Given that, AI in most videogames of this type are very poor tacticians, and easy to trap in pincer movements and the like in team-play.
Starcraft still falls barely into "computers lose to top humans" because of the strategy aspect. You can learn to think around AI strategy, and limited unit speed and build speed, combined with good button mapping and very quick fingers will allow a good Starcraft player to outplay the AI on a level playing field.
Then again, most computer games of this type don't have the AI processing power of Deep Blue... it would be interesting to see if they could ever build a computer that would thoroughly dominate he best human players in a purely strategic turn-based war-game on a one-on-one basis.
hellcatv wrote:mania wrote:Personally I would not accept a computer winning a game of counterstrike/starcraft versus a human as fair unless it was interpreting the images and sending the appropriate mouse/keyboard commands, at a somewhat realistic speed.
Particularly starcraft, it's just not "fair" that the computer can have an interface that so much beats ours - having full access to the whole gamestate at once. Being able to control units at opposite ends of the map simultaneously... etc. Likewise for counterstrike, the AI shouldn't be able to simply go off the gamestate to know that it can in theory see "you", it should have to deal with the same few pixels of information that we have to.
Imo, I suppose. But surely I can't be the only one thinking this...
I have a friend who wrote a starcraft AI that sits as a graphics driver and a mouse driver and plays by the rules.
http://graphics.stanford.edu/~mdfisher/ ... eptor.html
specifically
http://graphics.stanford.edu/~mdfisher/GameAIs.html
It's an interesting read, and it can beat humans--with enough research it could beat them easily I'm sure.
CuBr wrote:EDIT: Suddenly [url] is working again...
niky wrote:Then again, most computer games of this type don't have the AI processing power of Deep Blue...
ATCG wrote:I had to chuckle after reading this, then noticing your location.
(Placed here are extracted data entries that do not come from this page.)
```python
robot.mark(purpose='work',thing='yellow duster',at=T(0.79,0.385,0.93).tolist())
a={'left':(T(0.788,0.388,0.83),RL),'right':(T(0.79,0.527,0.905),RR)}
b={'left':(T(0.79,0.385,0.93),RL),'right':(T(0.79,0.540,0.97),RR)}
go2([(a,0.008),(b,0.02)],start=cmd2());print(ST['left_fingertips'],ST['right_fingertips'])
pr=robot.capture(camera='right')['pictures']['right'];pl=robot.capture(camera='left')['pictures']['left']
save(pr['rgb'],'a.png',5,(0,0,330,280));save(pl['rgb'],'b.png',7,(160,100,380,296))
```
Surely you risk being burned at the stake as a heretic.Tass wrote:Nice to see another person sharing my views of quantum mechanics. Use Occam's razor, cut out the wavefunction collapse.
TranquilFury wrote:I would say starcraft is a more difficult problem than poker for AI, because starcraft includes the risk, tradeoffs, and bluffs that make poker a hard problem, but also requires you to infer intent from minimal information. The ai advantage of thousands of actions per minute does not outweigh predictability and gullibility. It would take years of collaboration between professional starcraft players and the people that code the bots for there to be any hope of an AI winning a tournament, and much of that work would have to be repeated every time there's a new map or a shift in popular strategies. Starcraft 2 would be even harder for AI, because there's less marginal advantage to perfect control, and the mechanics are easier, which reduces the macro advantage of an AI as well.
penguinoid wrote:Am I the only person disappointed that "Global Thermonuclear War" was unaccountably left out?
Eheq wrote:As I understand it, the AI for Starcraft isn't particularly good compared to an experienced human. They get around it by giving the highest difficulty AI (Insane) 7 minerals per worker trip to a normal player's 5. This should be a nearly insurmountable advantage, but top humans can still win.
pareidolon wrote:As for Snakes & Ladders, it's very simple.
Need to roll 4 to win game... ... ... COMPUTER ROLLS 4.